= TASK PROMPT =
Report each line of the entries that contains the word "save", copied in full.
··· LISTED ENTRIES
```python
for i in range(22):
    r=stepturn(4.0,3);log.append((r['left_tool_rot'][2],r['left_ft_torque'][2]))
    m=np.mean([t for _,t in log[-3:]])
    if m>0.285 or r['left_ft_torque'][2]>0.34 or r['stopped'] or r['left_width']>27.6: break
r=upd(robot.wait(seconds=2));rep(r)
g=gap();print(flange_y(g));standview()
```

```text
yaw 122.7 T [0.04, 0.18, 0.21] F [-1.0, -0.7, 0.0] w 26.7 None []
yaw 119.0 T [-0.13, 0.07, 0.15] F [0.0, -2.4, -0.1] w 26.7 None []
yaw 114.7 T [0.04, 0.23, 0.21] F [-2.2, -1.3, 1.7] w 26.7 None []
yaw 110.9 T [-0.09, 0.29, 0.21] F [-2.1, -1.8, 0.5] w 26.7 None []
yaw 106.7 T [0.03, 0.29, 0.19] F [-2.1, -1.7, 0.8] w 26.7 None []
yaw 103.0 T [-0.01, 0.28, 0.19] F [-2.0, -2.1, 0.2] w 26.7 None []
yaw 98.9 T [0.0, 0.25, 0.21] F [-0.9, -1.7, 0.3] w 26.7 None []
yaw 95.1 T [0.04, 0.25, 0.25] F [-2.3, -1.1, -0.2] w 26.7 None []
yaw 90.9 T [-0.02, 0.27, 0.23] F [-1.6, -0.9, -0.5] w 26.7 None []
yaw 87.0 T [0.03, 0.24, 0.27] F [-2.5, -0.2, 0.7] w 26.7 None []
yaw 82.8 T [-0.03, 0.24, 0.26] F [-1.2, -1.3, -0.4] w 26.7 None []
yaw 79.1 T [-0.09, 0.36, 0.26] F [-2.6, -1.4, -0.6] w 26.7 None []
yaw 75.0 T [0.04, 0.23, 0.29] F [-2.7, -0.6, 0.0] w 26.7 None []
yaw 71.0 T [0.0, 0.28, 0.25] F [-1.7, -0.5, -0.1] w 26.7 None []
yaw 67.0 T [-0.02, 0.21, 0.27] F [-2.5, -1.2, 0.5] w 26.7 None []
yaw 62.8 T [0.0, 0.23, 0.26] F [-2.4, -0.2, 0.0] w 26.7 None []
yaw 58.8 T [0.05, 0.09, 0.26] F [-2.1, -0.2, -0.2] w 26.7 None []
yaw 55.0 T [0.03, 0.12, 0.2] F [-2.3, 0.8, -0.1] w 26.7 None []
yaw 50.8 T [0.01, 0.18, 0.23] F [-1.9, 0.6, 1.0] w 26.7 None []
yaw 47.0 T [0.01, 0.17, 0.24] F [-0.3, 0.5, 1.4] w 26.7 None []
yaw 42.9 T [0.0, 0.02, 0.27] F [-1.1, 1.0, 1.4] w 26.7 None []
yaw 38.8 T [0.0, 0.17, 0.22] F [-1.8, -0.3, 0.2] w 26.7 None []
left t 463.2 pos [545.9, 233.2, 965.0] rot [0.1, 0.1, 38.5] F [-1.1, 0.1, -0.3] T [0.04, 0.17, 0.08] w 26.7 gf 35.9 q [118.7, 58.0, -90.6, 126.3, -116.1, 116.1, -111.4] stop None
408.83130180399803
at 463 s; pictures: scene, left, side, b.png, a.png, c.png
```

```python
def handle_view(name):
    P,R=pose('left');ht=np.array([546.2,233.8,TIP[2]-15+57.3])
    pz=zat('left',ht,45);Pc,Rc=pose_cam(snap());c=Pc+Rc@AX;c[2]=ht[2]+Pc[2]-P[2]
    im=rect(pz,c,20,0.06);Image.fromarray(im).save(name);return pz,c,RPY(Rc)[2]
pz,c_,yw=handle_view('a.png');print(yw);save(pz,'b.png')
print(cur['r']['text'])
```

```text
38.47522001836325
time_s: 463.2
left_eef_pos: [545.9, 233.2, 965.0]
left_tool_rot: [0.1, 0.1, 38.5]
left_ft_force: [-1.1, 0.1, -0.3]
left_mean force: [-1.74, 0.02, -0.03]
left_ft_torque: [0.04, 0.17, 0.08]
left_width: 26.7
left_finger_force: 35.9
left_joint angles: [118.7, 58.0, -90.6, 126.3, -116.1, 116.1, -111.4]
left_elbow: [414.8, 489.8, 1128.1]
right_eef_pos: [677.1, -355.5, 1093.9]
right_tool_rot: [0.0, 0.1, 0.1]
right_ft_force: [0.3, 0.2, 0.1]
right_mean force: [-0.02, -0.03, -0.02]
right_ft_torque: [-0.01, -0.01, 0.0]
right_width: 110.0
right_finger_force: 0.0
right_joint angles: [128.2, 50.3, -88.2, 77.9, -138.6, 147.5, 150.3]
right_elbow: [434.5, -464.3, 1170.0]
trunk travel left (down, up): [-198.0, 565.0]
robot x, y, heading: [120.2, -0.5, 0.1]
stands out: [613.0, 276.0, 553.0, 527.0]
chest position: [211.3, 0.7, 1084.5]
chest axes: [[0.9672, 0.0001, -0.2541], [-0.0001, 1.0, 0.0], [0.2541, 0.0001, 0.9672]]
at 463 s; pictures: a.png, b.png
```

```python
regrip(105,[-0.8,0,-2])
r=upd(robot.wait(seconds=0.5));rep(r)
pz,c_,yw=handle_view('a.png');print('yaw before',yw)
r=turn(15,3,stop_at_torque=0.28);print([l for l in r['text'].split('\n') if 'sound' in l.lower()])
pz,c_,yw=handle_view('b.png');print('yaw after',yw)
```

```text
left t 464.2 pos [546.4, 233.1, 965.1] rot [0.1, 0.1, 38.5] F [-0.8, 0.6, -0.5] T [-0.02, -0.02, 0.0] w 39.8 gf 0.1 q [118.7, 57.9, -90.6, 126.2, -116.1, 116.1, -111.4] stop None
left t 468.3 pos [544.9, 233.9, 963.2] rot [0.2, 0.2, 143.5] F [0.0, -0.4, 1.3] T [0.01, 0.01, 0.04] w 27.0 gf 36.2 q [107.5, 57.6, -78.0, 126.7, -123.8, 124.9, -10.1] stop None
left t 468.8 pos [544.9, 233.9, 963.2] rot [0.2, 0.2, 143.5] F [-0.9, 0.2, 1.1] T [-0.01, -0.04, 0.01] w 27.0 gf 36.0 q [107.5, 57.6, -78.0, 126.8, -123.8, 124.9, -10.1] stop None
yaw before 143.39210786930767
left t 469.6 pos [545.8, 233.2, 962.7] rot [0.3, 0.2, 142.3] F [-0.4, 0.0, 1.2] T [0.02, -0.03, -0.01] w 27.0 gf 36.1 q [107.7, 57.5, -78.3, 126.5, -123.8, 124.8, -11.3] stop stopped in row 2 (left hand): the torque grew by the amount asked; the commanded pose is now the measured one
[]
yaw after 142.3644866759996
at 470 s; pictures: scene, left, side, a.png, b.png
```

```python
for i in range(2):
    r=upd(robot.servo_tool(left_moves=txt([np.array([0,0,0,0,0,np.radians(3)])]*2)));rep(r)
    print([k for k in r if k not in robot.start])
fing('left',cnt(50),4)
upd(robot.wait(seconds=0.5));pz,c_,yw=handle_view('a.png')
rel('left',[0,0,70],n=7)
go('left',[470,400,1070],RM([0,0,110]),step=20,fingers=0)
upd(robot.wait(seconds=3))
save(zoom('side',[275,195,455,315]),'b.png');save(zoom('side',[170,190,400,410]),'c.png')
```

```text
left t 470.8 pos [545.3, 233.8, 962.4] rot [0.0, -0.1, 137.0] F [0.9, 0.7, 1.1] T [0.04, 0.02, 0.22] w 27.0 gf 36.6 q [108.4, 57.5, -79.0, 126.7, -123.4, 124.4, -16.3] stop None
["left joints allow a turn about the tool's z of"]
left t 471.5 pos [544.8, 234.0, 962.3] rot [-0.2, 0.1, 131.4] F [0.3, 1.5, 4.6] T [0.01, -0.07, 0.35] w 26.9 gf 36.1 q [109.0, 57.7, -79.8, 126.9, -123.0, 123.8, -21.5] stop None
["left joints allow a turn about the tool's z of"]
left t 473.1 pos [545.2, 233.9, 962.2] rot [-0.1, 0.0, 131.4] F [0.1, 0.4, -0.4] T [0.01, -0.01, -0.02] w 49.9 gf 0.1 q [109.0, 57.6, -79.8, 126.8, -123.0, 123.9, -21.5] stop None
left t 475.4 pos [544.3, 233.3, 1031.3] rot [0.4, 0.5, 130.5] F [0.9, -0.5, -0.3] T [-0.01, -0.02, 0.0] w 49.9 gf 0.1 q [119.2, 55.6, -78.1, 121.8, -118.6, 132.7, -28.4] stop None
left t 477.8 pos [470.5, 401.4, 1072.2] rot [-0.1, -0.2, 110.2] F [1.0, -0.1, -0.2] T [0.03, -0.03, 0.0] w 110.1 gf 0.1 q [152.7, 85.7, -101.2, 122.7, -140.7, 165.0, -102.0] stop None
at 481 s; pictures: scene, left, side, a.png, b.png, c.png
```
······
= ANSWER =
    im=rect(pz,c,20,0.06);Image.fromarray(im).save(name);return pz,c,RPY(Rc)[2]
pz,c_,yw=handle_view('a.png');print(yw);save(pz,'b.png')
save(zoom('side',[275,195,455,315]),'b.png');save(zoom('side',[170,190,400,410]),'c.png')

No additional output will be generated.